Время шло. Но для любовников оно промелькнуло незаметно. А для обычных смертных оно растянулось на семнадцать или даже восемнадцать месяцев, которые либо летели незаметно, либо тащились нестерпимо долго — в зависимости от того, что ждало их впереди.
По христианскому календарю заканчивалось лето 1565 года, но здесь, в Магнезии, долгие прогулки в паланкине совсем не были такими тягостными, как те, когда она жила в гареме, в Константинополе. В первую очередь потому, что тут ее почти всегда сопровождал Мурад. Для этого в носилках по его приказу поставили удобное двойное кресло.
Он ехал вместе с ней и сейчас, велев открыть верх носилок, чтобы наслаждаться утренним солнцем, пока оно еще не взялось припекать по-настоящему. Любовники собрались на охоту.
— «Ты не должен брать с собой на охоту Сафию, сын мой! — прочитал он вслух первые строки полученного утром послания. — Иначе тебе грозит подвергнуться всеобщему порицанию. Ты станешь посмешищем!..» — Предательская влага, блеснувшая в его глазах, и дрогнувший на мгновение голос подсказали Сафие ответ. Письмо было от матери принца, Нур Бану.

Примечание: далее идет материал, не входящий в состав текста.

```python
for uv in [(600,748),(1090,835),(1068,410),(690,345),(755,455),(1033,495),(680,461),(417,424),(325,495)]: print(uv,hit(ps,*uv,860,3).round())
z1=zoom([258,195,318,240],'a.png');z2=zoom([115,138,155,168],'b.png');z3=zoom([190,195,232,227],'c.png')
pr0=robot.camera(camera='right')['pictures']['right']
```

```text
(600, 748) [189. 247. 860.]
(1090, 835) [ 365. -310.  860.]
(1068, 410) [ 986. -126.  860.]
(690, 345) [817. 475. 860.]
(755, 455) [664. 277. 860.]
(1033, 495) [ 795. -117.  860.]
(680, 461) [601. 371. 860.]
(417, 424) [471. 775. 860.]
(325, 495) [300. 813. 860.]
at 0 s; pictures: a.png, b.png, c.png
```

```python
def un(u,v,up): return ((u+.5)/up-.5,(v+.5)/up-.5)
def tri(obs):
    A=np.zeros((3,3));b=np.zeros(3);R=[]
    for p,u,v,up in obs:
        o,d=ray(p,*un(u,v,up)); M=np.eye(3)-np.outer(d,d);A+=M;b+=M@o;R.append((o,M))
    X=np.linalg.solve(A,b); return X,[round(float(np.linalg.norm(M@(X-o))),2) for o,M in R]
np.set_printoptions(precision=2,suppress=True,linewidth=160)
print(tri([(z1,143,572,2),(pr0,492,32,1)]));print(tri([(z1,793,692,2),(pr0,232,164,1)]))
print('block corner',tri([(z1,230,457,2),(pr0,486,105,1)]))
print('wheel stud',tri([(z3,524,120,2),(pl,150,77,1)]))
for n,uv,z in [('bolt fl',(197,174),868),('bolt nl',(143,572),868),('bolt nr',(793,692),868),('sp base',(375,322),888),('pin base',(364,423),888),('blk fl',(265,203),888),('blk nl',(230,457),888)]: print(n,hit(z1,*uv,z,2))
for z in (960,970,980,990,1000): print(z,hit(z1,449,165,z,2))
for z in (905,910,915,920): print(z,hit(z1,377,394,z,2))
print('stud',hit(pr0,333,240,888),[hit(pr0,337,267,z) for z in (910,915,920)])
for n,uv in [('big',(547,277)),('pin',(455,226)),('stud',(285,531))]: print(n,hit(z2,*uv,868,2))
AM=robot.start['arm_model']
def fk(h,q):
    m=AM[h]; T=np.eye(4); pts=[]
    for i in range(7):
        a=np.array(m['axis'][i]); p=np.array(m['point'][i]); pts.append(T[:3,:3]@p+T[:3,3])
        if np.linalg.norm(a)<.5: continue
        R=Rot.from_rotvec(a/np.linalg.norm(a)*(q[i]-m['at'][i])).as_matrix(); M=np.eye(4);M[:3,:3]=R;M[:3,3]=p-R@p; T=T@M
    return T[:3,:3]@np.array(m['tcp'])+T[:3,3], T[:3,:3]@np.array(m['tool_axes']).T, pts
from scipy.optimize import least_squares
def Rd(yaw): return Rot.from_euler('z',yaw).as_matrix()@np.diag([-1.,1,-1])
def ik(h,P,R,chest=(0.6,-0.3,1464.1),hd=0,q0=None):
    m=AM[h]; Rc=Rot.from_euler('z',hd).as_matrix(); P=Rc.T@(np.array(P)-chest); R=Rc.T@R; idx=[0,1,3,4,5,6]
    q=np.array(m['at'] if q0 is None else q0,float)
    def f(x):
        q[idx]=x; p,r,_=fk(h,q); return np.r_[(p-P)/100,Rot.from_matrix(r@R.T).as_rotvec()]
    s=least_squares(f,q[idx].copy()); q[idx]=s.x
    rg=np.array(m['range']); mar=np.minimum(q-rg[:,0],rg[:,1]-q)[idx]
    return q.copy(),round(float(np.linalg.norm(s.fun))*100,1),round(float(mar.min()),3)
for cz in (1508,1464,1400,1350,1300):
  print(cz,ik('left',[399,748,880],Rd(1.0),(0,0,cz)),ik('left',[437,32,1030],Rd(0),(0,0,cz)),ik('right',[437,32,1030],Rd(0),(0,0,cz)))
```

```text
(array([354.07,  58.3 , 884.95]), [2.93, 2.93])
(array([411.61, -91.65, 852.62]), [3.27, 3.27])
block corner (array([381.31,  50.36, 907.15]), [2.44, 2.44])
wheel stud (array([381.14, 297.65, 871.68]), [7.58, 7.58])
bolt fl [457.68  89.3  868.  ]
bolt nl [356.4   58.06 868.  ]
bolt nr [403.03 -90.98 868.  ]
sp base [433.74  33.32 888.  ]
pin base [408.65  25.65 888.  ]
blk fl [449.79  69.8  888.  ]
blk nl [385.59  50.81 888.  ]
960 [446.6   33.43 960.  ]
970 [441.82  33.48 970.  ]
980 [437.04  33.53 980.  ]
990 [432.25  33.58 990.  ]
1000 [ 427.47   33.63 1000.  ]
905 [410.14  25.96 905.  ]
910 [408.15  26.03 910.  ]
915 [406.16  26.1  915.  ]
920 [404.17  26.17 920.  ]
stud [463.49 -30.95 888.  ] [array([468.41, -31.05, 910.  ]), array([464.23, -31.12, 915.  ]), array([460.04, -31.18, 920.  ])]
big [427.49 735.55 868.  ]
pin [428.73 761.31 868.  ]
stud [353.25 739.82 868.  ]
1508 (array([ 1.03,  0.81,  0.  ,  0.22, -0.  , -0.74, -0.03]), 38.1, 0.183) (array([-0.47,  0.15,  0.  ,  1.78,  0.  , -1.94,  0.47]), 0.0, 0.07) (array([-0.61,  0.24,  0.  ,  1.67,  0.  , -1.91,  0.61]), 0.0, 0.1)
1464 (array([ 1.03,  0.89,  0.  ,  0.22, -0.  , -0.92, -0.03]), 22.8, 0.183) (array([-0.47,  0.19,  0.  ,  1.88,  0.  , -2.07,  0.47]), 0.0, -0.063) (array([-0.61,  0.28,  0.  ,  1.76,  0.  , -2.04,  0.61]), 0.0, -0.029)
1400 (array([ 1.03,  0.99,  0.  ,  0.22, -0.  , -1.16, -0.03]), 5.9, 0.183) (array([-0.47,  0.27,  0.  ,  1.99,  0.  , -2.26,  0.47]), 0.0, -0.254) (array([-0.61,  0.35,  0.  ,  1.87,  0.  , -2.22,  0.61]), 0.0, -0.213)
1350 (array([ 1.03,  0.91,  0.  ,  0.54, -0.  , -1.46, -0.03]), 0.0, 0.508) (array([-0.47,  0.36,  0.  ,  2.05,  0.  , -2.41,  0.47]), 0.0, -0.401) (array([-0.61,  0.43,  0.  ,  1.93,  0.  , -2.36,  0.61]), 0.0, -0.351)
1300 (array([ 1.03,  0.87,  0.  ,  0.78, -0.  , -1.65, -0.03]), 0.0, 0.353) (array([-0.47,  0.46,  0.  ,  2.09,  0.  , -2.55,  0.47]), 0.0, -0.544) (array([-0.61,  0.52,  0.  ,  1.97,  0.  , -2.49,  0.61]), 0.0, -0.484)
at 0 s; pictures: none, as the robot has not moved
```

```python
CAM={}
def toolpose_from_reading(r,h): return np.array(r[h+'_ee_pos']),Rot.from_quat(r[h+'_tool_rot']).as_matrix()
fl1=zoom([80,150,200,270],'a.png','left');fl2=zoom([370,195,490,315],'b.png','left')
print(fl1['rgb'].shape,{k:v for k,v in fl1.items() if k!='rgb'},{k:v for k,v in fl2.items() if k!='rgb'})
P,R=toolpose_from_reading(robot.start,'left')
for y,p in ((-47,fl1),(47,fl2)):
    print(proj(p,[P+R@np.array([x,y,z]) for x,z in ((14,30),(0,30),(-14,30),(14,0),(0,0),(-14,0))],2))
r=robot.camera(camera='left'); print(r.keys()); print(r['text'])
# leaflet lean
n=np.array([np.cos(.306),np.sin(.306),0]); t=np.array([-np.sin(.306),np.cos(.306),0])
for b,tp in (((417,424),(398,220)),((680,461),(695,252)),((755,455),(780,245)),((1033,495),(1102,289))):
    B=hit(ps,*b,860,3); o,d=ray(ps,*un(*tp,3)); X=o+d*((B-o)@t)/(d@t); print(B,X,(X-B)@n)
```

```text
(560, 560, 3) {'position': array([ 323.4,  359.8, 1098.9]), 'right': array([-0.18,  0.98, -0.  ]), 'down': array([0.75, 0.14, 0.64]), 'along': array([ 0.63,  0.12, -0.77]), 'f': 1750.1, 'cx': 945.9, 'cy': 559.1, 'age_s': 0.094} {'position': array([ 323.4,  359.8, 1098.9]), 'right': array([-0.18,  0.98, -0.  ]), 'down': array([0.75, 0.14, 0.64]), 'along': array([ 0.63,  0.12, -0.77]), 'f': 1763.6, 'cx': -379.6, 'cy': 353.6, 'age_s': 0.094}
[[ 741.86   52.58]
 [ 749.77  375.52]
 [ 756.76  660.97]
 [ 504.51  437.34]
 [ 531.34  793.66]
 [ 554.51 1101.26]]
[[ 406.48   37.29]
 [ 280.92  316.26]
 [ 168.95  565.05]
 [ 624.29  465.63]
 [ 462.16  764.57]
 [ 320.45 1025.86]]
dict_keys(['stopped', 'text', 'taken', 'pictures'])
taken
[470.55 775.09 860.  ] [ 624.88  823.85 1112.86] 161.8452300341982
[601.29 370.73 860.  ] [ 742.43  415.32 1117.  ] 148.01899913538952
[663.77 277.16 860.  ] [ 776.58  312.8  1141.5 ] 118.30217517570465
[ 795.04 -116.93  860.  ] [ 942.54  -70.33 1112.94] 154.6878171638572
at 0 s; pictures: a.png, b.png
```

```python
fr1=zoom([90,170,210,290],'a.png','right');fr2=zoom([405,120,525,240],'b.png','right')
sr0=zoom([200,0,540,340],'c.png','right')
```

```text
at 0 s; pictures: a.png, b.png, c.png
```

Между тем Мурад продолжал (вернее, продолжала Нур Бану):
— «…Надежно укрытая от чужих глаз в гареме, женщина не может запятнать честь своего господина. Но выставленная на всеобщее обозрение, она сразу же становится легкой добычей. Один не вовремя вырвавшийся смешок — и люди примут это за предосудительную фривольность или просто глупость, но осудят не ее, а тебя. Достаточно только поскользнуться носильщику, только слегка оступиться ей самой, когда она, выйдя из паланкина, будет усаживаться под навес, чтобы произошло непоправимое. Мой дорогой, подумай сам: одна вывихнутая лодыжка, и народ уже никогда не позволит принцу моего сердца забыть о его оплошности, в то время как другой, доказавший, что способен обходиться без женщины, спокойно избежит этой опасности. Вспомни, мы до сих пор не смогли изжить страха перед разбойниками, и это при том, что большая часть их уже перебита. А ты объясняешь свое неблагоразумие тем, что твой дед — да продлит Аллах его царствование навечно, — очистил дороги для путешественников!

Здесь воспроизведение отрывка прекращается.